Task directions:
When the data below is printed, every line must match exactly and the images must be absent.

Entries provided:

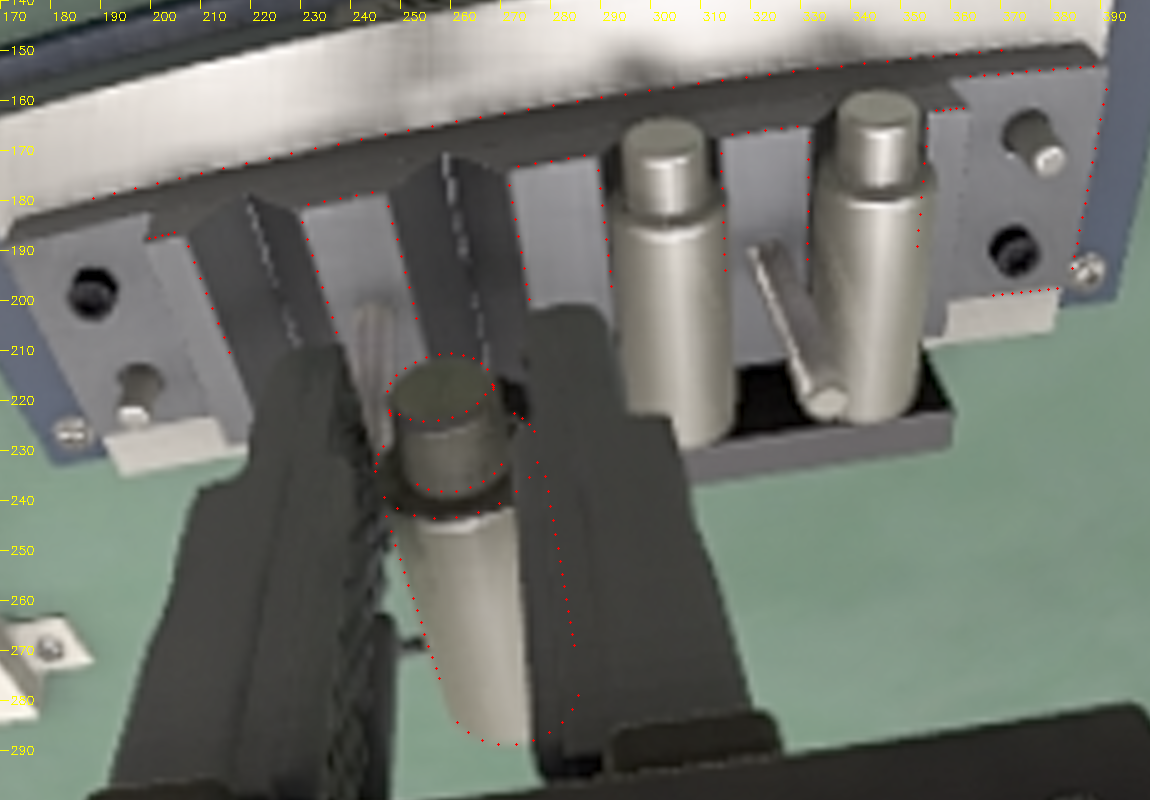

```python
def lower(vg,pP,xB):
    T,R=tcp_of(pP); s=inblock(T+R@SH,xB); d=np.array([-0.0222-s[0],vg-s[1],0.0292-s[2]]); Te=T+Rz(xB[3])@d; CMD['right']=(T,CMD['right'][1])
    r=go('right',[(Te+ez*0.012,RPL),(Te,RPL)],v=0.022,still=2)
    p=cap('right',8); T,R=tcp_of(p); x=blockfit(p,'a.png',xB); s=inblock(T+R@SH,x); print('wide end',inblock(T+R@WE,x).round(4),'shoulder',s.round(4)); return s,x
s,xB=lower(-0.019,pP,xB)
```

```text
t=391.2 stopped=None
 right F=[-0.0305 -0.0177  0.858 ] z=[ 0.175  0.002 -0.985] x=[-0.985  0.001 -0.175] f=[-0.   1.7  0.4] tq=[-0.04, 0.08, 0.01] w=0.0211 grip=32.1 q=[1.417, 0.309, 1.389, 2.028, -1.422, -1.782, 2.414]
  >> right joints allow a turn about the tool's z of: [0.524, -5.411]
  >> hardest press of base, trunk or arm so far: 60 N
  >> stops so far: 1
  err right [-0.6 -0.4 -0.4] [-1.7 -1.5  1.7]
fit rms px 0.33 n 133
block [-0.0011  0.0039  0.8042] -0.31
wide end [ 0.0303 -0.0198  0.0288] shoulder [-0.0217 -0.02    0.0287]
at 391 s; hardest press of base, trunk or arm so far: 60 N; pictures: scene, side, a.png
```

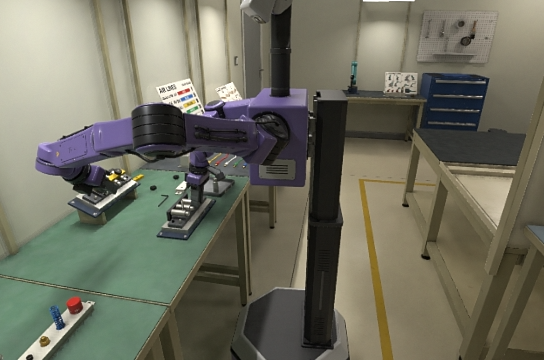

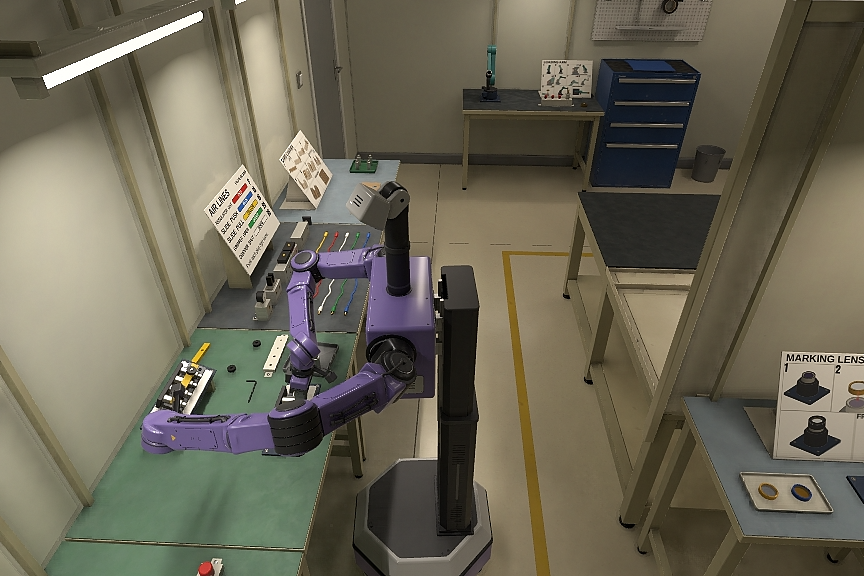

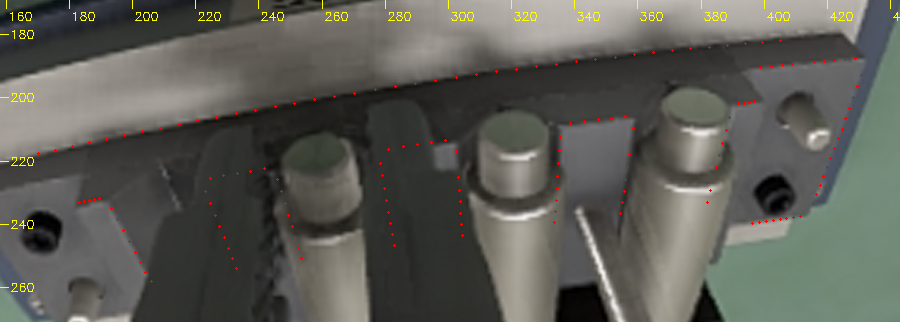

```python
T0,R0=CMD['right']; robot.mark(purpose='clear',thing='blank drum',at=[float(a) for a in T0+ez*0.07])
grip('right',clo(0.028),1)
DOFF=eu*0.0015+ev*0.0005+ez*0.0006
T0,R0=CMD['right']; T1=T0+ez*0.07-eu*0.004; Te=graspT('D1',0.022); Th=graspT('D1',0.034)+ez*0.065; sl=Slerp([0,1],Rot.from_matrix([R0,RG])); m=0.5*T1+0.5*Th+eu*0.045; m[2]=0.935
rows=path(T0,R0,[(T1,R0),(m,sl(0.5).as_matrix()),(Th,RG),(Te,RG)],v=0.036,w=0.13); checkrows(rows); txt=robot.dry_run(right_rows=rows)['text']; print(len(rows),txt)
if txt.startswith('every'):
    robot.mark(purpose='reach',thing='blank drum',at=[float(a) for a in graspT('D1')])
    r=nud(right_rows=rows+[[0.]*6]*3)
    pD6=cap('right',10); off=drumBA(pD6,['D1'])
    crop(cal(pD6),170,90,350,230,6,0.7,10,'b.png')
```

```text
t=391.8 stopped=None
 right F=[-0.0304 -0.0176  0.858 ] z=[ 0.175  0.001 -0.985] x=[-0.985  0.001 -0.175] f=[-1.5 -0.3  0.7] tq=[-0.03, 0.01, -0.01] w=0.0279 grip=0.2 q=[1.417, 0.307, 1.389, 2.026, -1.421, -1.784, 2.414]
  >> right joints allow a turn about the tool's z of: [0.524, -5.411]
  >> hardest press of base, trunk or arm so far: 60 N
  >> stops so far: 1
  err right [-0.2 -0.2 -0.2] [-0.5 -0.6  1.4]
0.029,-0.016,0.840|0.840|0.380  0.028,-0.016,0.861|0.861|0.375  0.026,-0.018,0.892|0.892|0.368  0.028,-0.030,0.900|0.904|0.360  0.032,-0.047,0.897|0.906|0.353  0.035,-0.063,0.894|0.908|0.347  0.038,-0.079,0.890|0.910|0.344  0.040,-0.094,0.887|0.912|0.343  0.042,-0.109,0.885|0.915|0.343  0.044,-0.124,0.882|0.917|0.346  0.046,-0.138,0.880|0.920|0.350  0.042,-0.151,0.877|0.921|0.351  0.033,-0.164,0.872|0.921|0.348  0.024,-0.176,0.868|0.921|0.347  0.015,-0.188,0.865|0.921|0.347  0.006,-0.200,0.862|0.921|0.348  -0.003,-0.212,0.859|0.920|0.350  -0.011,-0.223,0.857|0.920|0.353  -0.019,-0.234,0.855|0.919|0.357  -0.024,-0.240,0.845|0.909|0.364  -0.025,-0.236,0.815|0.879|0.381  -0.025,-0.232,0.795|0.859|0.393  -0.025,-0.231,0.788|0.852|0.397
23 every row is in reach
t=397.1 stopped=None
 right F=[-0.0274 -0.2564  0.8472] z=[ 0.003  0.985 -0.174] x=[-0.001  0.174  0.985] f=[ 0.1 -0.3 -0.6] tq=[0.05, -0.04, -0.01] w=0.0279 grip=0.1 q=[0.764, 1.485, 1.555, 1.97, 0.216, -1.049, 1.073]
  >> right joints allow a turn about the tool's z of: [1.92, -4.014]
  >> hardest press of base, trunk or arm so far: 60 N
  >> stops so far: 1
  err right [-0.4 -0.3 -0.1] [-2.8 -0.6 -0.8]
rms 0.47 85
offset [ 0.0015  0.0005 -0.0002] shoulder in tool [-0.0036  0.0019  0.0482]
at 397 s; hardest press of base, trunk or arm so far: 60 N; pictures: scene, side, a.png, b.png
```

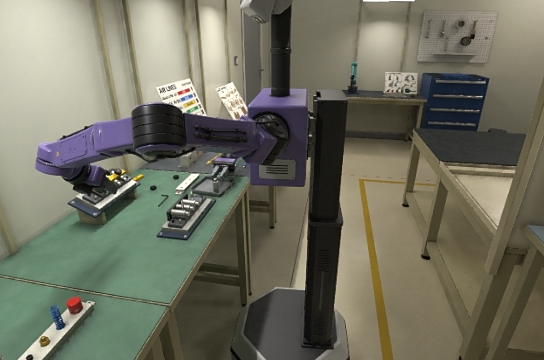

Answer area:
```python
def lower(vg,pP,xB):
    T,R=tcp_of(pP); s=inblock(T+R@SH,xB); d=np.array([-0.0222-s[0],vg-s[1],0.0292-s[2]]); Te=T+Rz(xB[3])@d; CMD['right']=(T,CMD['right'][1])
    r=go('right',[(Te+ez*0.012,RPL),(Te,RPL)],v=0.022,still=2)
    p=cap('right',8); T,R=tcp_of(p); x=blockfit(p,'a.png',xB); s=inblock(T+R@SH,x); print('wide end',inblock(T+R@WE,x).round(4),'shoulder',s.round(4)); return s,x
s,xB=lower(-0.019,pP,xB)
```

```text
t=391.2 stopped=None
 right F=[-0.0305 -0.0177  0.858 ] z=[ 0.175  0.002 -0.985] x=[-0.985  0.001 -0.175] f=[-0.   1.7  0.4] tq=[-0.04, 0.08, 0.01] w=0.0211 grip=32.1 q=[1.417, 0.309, 1.389, 2.028, -1.422, -1.782, 2.414]
  >> right joints allow a turn about the tool's z of: [0.524, -5.411]
  >> hardest press of base, trunk or arm so far: 60 N
  >> stops so far: 1
  err right [-0.6 -0.4 -0.4] [-1.7 -1.5  1.7]
fit rms px 0.33 n 133
block [-0.0011  0.0039  0.8042] -0.31
wide end [ 0.0303 -0.0198  0.0288] shoulder [-0.0217 -0.02    0.0287]
at 391 s; hardest press of base, trunk or arm so far: 60 N; pictures: scene, side, a.png
```




```python
T0,R0=CMD['right']; robot.mark(purpose='clear',thing='blank drum',at=[float(a) for a in T0+ez*0.07])
grip('right',clo(0.028),1)
DOFF=eu*0.0015+ev*0.0005+ez*0.0006
T0,R0=CMD['right']; T1=T0+ez*0.07-eu*0.004; Te=graspT('D1',0.022); Th=graspT('D1',0.034)+ez*0.065; sl=Slerp([0,1],Rot.from_matrix([R0,RG])); m=0.5*T1+0.5*Th+eu*0.045; m[2]=0.935
rows=path(T0,R0,[(T1,R0),(m,sl(0.5).as_matrix()),(Th,RG),(Te,RG)],v=0.036,w=0.13); checkrows(rows); txt=robot.dry_run(right_rows=rows)['text']; print(len(rows),txt)
if txt.startswith('every'):
    robot.mark(purpose='reach',thing='blank drum',at=[float(a) for a in graspT('D1')])
    r=nud(right_rows=rows+[[0.]*6]*3)
    pD6=cap('right',10); off=drumBA(pD6,['D1'])
    crop(cal(pD6),170,90,350,230,6,0.7,10,'b.png')
```

```text
t=391.8 stopped=None
 right F=[-0.0304 -0.0176  0.858 ] z=[ 0.175  0.001 -0.985] x=[-0.985  0.001 -0.175] f=[-1.5 -0.3  0.7] tq=[-0.03, 0.01, -0.01] w=0.0279 grip=0.2 q=[1.417, 0.307, 1.389, 2.026, -1.421, -1.784, 2.414]
  >> right joints allow a turn about the tool's z of: [0.524, -5.411]
  >> hardest press of base, trunk or arm so far: 60 N
  >> stops so far: 1
  err right [-0.2 -0.2 -0.2] [-0.5 -0.6  1.4]
0.029,-0.016,0.840|0.840|0.380  0.028,-0.016,0.861|0.861|0.375  0.026,-0.018,0.892|0.892|0.368  0.028,-0.030,0.900|0.904|0.360  0.032,-0.047,0.897|0.906|0.353  0.035,-0.063,0.894|0.908|0.347  0.038,-0.079,0.890|0.910|0.344  0.040,-0.094,0.887|0.912|0.343  0.042,-0.109,0.885|0.915|0.343  0.044,-0.124,0.882|0.917|0.346  0.046,-0.138,0.880|0.920|0.350  0.042,-0.151,0.877|0.921|0.351  0.033,-0.164,0.872|0.921|0.348  0.024,-0.176,0.868|0.921|0.347  0.015,-0.188,0.865|0.921|0.347  0.006,-0.200,0.862|0.921|0.348  -0.003,-0.212,0.859|0.920|0.350  -0.011,-0.223,0.857|0.920|0.353  -0.019,-0.234,0.855|0.919|0.357  -0.024,-0.240,0.845|0.909|0.364  -0.025,-0.236,0.815|0.879|0.381  -0.025,-0.232,0.795|0.859|0.393  -0.025,-0.231,0.788|0.852|0.397
23 every row is in reach
t=397.1 stopped=None
 right F=[-0.0274 -0.2564  0.8472] z=[ 0.003  0.985 -0.174] x=[-0.001  0.174  0.985] f=[ 0.1 -0.3 -0.6] tq=[0.05, -0.04, -0.01] w=0.0279 grip=0.1 q=[0.764, 1.485, 1.555, 1.97, 0.216, -1.049, 1.073]
  >> right joints allow a turn about the tool's z of: [1.92, -4.014]
  >> hardest press of base, trunk or arm so far: 60 N
  >> stops so far: 1
  err right [-0.4 -0.3 -0.1] [-2.8 -0.6 -0.8]
rms 0.47 85
offset [ 0.0015  0.0005 -0.0002] shoulder in tool [-0.0036  0.0019  0.0482]
at 397 s; hardest press of base, trunk or arm so far: 60 N; pictures: scene, side, a.png, b.png
```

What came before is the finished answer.